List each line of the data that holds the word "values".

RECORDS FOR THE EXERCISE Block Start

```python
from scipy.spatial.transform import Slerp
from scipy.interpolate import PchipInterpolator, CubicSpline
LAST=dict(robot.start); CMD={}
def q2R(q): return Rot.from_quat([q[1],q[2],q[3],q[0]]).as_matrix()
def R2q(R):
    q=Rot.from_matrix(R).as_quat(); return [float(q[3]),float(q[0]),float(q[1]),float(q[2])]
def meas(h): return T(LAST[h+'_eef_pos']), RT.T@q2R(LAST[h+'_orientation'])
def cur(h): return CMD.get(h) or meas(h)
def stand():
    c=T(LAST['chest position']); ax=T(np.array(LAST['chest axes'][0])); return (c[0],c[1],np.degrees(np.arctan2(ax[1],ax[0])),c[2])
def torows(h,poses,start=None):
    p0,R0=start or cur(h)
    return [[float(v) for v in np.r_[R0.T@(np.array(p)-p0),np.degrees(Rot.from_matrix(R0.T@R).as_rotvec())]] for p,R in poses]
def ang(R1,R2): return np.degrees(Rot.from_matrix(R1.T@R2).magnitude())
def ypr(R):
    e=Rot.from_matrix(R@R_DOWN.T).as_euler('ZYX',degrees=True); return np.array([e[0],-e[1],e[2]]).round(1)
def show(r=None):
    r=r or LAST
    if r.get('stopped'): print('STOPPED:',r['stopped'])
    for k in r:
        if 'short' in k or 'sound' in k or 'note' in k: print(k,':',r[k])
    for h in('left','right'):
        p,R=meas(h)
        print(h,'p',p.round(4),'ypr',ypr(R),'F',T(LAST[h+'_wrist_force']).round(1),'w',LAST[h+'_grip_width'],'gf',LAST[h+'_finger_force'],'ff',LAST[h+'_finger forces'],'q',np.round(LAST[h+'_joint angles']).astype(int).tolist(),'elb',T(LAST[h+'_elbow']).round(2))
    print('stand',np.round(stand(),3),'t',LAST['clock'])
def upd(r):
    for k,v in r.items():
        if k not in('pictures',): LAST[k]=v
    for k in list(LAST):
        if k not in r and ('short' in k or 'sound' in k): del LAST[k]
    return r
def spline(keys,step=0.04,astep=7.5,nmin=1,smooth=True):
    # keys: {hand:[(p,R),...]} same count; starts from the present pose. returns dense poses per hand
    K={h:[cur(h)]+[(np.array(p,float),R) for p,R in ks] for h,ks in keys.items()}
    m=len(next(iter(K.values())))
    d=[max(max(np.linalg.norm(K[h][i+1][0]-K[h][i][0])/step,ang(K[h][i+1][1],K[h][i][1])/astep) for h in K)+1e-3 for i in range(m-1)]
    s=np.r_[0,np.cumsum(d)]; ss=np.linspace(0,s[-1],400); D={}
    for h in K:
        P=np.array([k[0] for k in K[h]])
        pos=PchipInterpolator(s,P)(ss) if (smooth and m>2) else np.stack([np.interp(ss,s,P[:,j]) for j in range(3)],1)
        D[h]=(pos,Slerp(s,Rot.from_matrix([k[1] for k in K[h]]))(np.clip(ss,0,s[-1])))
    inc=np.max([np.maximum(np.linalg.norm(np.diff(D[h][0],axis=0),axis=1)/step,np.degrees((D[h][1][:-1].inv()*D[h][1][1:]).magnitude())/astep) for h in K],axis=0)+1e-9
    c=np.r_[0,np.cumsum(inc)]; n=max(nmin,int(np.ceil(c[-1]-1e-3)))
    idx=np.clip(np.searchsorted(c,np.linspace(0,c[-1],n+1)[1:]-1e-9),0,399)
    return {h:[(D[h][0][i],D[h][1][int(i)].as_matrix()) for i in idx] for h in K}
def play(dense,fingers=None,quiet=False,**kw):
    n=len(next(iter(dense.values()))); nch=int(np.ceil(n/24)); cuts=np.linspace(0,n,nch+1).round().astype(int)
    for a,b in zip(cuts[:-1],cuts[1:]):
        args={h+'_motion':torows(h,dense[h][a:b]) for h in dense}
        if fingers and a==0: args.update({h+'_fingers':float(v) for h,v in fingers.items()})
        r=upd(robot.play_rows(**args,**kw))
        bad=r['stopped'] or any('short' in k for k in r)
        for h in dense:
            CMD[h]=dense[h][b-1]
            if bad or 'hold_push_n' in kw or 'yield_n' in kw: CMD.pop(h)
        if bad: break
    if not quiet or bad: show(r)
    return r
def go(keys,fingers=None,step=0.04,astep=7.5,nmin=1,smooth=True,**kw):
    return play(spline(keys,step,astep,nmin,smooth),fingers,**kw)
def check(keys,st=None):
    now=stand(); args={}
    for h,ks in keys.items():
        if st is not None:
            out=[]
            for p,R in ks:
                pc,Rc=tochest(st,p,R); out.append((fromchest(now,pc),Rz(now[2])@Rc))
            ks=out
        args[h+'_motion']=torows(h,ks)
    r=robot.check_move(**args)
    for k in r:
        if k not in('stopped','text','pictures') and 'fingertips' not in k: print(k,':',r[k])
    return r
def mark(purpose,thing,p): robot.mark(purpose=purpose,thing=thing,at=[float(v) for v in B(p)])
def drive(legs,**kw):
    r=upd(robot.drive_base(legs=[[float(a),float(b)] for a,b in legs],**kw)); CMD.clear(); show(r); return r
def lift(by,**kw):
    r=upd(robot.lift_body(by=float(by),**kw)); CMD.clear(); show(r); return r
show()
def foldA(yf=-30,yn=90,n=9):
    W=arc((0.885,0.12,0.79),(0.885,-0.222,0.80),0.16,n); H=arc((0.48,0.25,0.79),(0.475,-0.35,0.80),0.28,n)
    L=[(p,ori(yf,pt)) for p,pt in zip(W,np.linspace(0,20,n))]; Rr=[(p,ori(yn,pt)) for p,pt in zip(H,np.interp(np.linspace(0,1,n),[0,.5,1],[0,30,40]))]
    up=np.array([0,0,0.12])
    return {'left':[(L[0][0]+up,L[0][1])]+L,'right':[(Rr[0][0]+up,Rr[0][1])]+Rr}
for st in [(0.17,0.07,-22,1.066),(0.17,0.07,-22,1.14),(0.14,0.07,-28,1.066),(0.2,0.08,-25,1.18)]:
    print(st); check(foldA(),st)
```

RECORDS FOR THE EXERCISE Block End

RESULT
    m=len(next(iter(K.values())))
    n=len(next(iter(dense.values()))); nch=int(np.ceil(n/24)); cuts=np.linspace(0,n,nch+1).round().astype(int)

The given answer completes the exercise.